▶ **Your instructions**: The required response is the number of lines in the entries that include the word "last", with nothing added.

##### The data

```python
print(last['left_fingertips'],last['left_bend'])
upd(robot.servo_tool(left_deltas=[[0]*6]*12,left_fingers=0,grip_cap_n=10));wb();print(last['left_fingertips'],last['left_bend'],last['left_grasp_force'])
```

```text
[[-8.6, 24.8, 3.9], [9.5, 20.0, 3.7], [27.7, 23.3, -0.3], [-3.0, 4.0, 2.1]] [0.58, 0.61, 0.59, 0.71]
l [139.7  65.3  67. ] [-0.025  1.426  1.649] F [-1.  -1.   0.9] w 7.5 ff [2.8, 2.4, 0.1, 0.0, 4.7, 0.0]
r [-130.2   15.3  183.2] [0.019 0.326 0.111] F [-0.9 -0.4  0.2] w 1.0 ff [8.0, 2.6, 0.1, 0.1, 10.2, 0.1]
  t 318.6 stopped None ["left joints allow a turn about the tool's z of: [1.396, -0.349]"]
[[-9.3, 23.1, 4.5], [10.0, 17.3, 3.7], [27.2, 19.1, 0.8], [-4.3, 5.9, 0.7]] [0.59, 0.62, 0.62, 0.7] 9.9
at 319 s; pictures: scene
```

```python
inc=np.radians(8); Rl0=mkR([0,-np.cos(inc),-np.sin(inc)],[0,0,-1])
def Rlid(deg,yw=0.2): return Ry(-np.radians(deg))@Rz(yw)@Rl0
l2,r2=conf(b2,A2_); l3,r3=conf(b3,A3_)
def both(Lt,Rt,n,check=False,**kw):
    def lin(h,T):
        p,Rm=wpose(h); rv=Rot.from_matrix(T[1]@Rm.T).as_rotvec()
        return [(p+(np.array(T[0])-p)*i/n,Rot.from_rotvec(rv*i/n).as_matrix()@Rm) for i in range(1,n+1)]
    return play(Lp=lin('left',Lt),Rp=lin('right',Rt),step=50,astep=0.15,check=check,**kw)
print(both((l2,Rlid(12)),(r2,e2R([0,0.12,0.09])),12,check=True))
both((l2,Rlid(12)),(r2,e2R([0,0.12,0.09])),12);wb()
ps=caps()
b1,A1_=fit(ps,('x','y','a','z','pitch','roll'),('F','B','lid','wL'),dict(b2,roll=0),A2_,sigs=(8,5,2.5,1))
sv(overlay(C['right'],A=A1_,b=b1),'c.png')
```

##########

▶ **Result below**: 2